Wrin's letter filters its way through various security procedures, shepherded by a note from her paladin friend that says he's reasonably sure she's legit, and eventually it turns into orders. 

No one is going to tell Samora, a teenage first-circle cleric newly graduated from seminary, that there might be Prophecy Shit. The institutional response policy says that you don't do that because usually if you tell a baby adventurer that they got Prophecied About, either they get really cocky and die instantly or they get one million anxiety and die instantly, neither of which is a desirable outcome.
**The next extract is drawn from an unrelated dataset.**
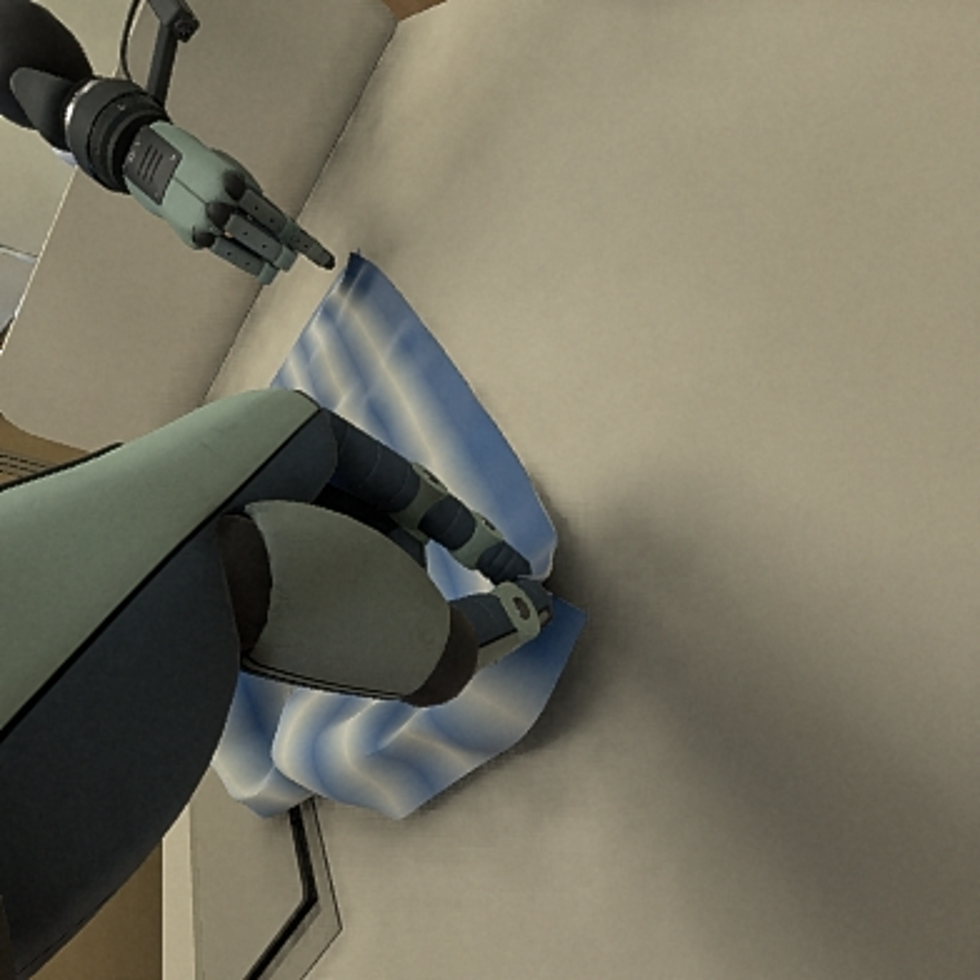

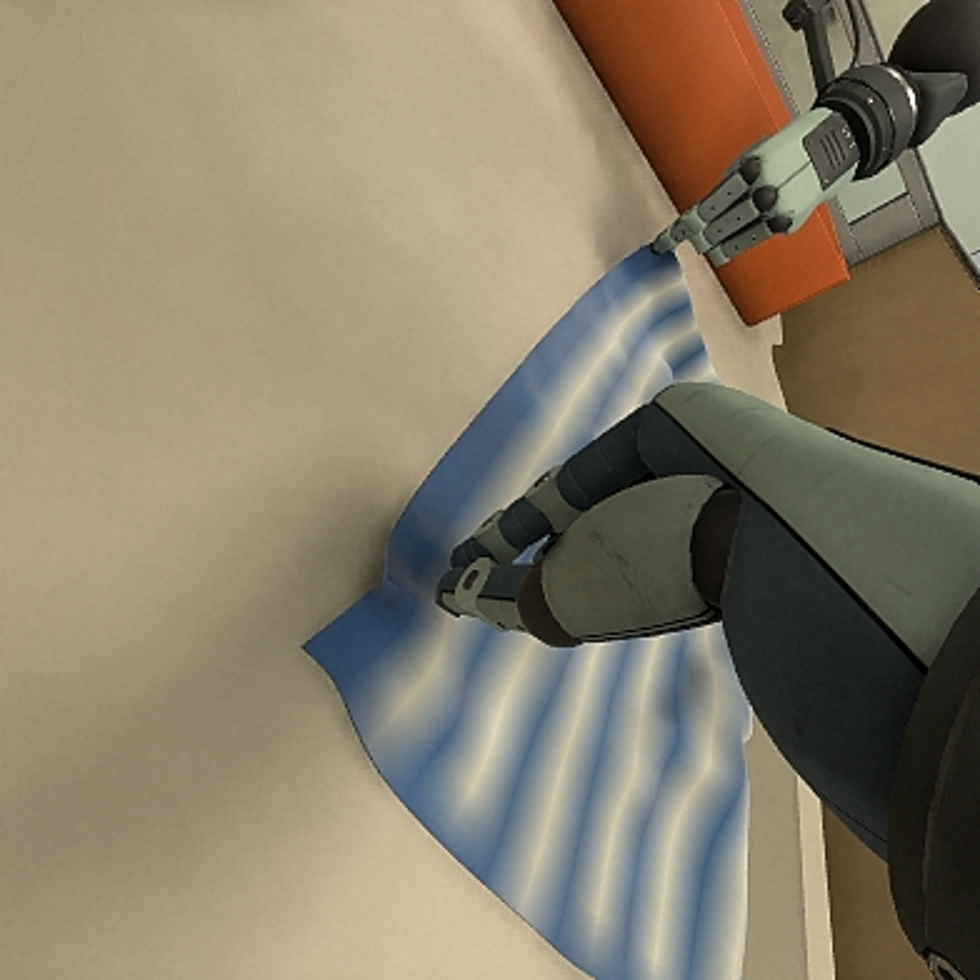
They're just going to tell her that she's been assigned Adventurer by Triage Resource Allocation. Which, to be clear, does happen all the time for perfectly normal reasons! Lastwall does care about things other than Tar-Baphon containment and the Worldwound, and there are a lot of problems on the continent. Many problems have a hazard rating of "well, it's not the literal end of the world if this problem doesn't get solved and we don't have the slack to assign someone who will definitely manage it, but it would produce sapient flourishing if it were fixed", and that is where you send people you think will do well as independent adventurers (i.e., either too temperamentally Chaotic to do well in the army but competent to do Good elsewhere, or, as in Samora's case, sufficiently Wise that they're competent to make reliably Lawful Good decisions without a CO in shouting distance), since trying to fix things you aren't strong enough to definitely handle and might die of is a great way to get more circles and Lastwall could always, desperately, continuously, use more people with more circles. 

Samora is advised that: 

1) Since being an independent adventurer is not formally part of a military or civil service command structure, they are, legally speaking, giving her advice for what to do. Almost nobody takes this assignment straight out of seminary/war college/wizard academy and goes and does some random other thing on purpose, obviously, because this is Lastwall, but if she gets, like, sidetracked by an emergency on her way there or something, that's fine, that's a normal thing that happens to adventurers, don't panic about failing to meet your legal obligations that you do not in fact have, etc. 

2) She's welcome to join the military on purpose later, obviously, she's not banned from doing that or anything, but the considered recommendation of the resources allocation people is that she come back in, oh, say, five years, by which time if she's still alive she'll probably have hit third or maybe even fourth circle, faster than she'd get them at the worldwound on average. 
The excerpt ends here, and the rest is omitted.